Thousands of Indians from dozens of tribes protested across Brazil last week – blockading highways, marching in city centers, and occupying offices – as part of a National Indigenous Mobilization organized to draw attention to legislation that threatens Native control over ancestral lands, and to demand that the government legalize and demarcate all indigenous territories.
Indigenous protesters in ceremonial paint and feathers, some carrying spears or bows and arrows, marched down major streets in Sao Paulo, Rio de Janeiro, Brasilia and other cities. The mobilization’s principal focus was Brasilia, the country’s capital, where approximately 1,500 Natives set up camp on the Esplanada dos Ministerios, a long park surrounded by ministries and other government buildings, from where they staged protests and sent delegations to the different branches of government.
The four-day mobilization was coordinated by a national network of Native organizations called the Articulacao dos Povos Indigenas do Brasil (APIB). It preceded the 25th anniversary of the country’s constitution, which was ratified on October 5, 1988. The organizers chose that date to draw attention to a proposed constitutional amendment that threatens the land rights of Brazil’s approximately 900,000 indigenous citizens.
“All of the constitutional rights of indigenous people are threatened, our collective rights to sacred lands and the policies governing natural resources. Today, in the Brazilian government, there are many proposals for bills and constitutional amendments that threaten our rights,” said Francinara Bare, from the Coordinator of Indigenous Organizations of the Brazilian Amazon (COIAB), which helped organize the mobilization. She added that the administration of President Dilma Rousseff has been extremely slow in responding to indigenous petitions for title to their ancestral lands.

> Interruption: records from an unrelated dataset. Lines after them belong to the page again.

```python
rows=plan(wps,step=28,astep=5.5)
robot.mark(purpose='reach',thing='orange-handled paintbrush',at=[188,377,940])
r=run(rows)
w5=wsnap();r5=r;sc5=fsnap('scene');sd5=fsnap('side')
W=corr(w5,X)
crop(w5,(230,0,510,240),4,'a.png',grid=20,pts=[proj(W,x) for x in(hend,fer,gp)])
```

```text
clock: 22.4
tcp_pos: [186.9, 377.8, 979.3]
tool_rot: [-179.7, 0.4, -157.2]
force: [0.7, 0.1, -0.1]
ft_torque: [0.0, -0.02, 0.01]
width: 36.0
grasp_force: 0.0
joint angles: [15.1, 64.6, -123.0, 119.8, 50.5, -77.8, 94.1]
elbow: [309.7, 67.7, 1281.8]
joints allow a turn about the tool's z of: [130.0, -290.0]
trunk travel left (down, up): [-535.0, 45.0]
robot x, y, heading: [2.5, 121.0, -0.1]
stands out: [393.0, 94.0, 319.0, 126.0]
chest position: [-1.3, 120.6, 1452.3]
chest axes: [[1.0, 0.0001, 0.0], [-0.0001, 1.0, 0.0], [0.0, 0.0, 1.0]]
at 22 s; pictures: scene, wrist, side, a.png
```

Saulo Feitosa, a spokesman for the Indigenous Missionary Council (CIMI), observed that the mobilization served to alert all Brazilians to legislative threats to their constitution. “The constitution protects the rights of all Brazilians, not just indigenous, and it is under attack, principally from economically powerful groups who are interested in indigenous lands, which include agribusiness, mining and oil companies, and also projects by the federal government, such as hydroelectric dams and highways,” he said.
Feitoso explained that Brazil’s Native peoples are struggling to defend their territories against various laws proposed by the ruralista block: members of congress who represent the country’s main agricultural regions, where farmers, ranchers, loggers to landless peasants are encroaching on indigenous lands. The “ruralistas” were responsible for a new forestry code that the congress passed last year, and which many environmentalists blame for the dramatic increase in deforestation in the Brazilian Amazon over the past year.

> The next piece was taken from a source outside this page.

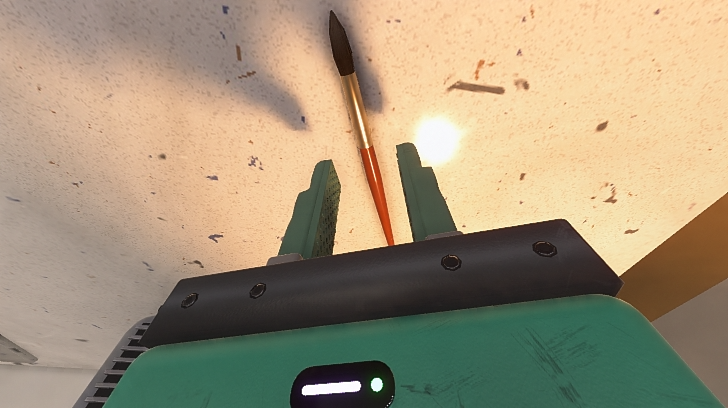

Last week’s protests focused on a proposed constitutional amendment known as PEC 215, which would transfer responsibility for the demarcation of indigenous lands from the executive branch to the congress, which Native leaders fear would end the creation of indigenous lands. When members of congress tried to move toward a vote on that amendment last April, hundreds of Indians stormed the congress.
That protest resulted in the creation of a committee with Native participation, but the ruralistas, who control about 40 percent of the congress, continued to push for a vote on PEC 215. When hundreds of indigenous protesters tried to storm the congress again October 2, police used pepper spray to push them back, but congressional leader Andre Vargas later met with a delegation of Native leaders and agreed to archive PEC 215. President Rousseff later announced via Twitter that she also opposes the amendment.

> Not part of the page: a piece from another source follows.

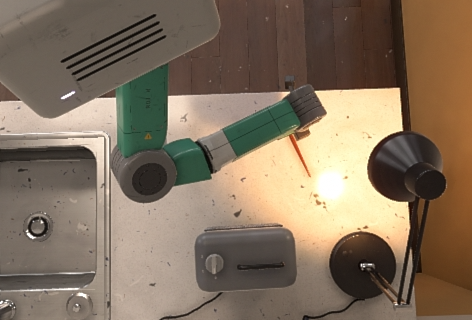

Feitoso explained that while this is a victory, there are various other bills in congress that pose comparable threats to indigenous rights and lands. He mentioned one bill called PLP 227 that would significantly weaken the ability of Indians to oppose projects such as mining, oil drilling or hydroelectric dams in their territories.
Feitoso added that the government’s reluctance to respond to Native requests for the demarcation of ancestral lands has forced Indians to occupy those lands, which has often led to violence. According to a CIMI report, 54 Indians were murdered in 2012, most of them as a result of land conflicts, and more than half of them in the states of Rio Grande do Sul and Mata Grosso do Sul. Things have hardly improved in 2013. According to the daily Estado de Sao Paulo, 35-year-old Oziel Gabriel, a Terena Indian, was murdered in May in Mata Grosso do Sul. In June, two Guarani-Kaiowa men, 42-year-old Celso Rodrigues and 34-year-old Celso Figueredo, were also murdered in Mata Grosso do Sul.
Feitoso lamented that unless the government resolves the hundreds of requests from indigenous groups for title to ancestral lands, more such violence seems inevitable.